The Baltimore Sun: Family of bicyclist killed in city accident files $5 million suit
Attorney claims driver of truck was negligent; police determined victim, 67, at fault
By Liz F. Kay | liz.kay@baltsun.com
5:33 p.m. EST, March 4, 2010
The family of a bicyclist who was killed last year in a collision with a truck on Maryland Avenue near downtown Baltimore has filed a $5 million wrongful death suit against the driver and his employer.
On Aug. 4, John R. “Jack” Yates, 67, was riding his bike south on Maryland Avenue behind a truck when he got caught in the vehicle’s rear wheels and was run over as it turned right on Lafayette Avenue, in the Charles North neighborhood, police said at the time. Yates died at the scene.
The civil suit, filed Wednesday in Baltimore City Circuit Court on behalf of Yates’ wife, son and daughter, seeks compensatory damages for negligence by driver Michael Dale Chandler of Severn and Potts & Callahan Inc., a demolition, excavation and equipment rental company.
Steven D. Silverman, the attorney representing Yates’ family, claims that Chandler and his employer were negligent because a surveillance video shows the driver turned right without signaling. Also, “he took a right turn without making sure it was clear and free of traffic — cyclists or pedestrians,” Silverman said.
The lawyer argued that Yates was not negligent because statutes governing bicyclists require them to stay with the flow of traffic, as far to the right as possible.
“That’s exactly what Mr.

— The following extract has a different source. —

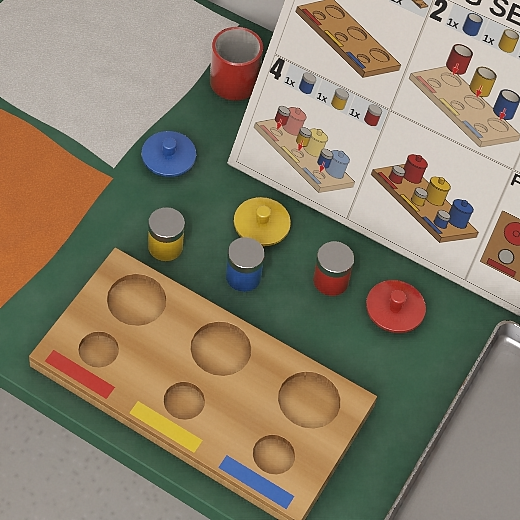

Yates did,” Silverman said.
But investigators determined that Yates was at fault because he was riding in parking lanes and tried to pass the truck on the right, which is illegal in Maryland, said Agent Donny Moses, a city police spokesman.

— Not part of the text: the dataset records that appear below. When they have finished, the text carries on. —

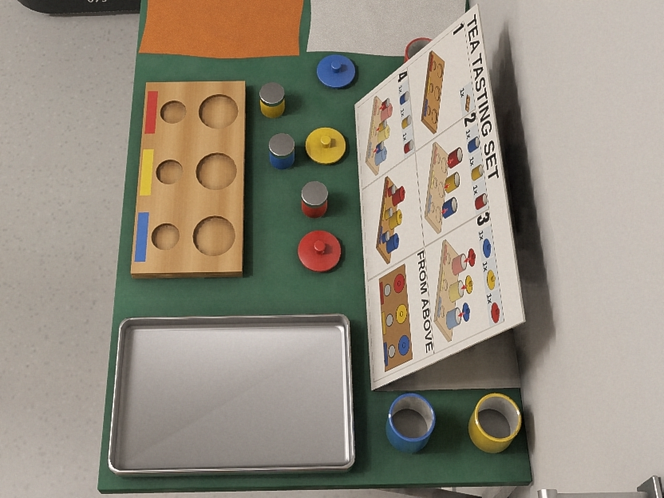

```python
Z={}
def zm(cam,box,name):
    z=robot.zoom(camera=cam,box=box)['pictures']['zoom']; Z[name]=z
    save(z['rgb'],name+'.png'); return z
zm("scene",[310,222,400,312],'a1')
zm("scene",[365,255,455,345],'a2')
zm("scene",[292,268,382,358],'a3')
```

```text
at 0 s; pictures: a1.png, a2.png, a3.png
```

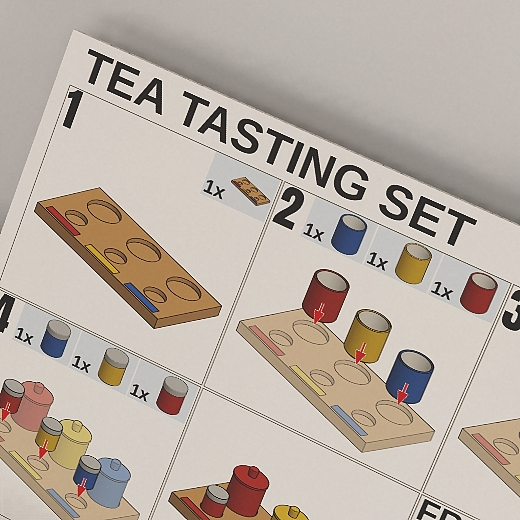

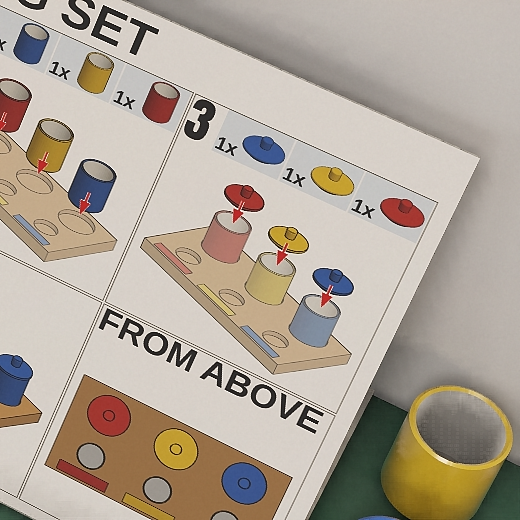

“Our investigators concluded that Mr. Yates drove into the truck,” Moses said. No charges were filed against Chandler.
The truck, a fully loaded fuel tanker, did not stop after the accident, but Moses said investigators do not believe the driver was aware of the collision.
“You roll over a body in that size truck, it’s kind of like rolling over a pebble,” he said.
Marc A. Klitenic, an attorney for Potts & Callahan, told the Maryland Daily Record that it was not a company truck that hit Yates and evidence shows that neither Chandler nor Potts & Callahan caused the collision. He said that police tests of blood and hair found on the company’s truck were inconclusive.
According to the accident report, police found a vehicle two days after the collision at Potts & Callahan’s service yard on the 2800 block of Falls Road that matched the one in the surveillance video. DNA testing of hair and blood on the truck’s tires confirmed that the samples belonged to Yates, Moses said, confirming for police that the vehicle was involved in the collision.
However, “it was inconclusive as to what caused the accident,” he said.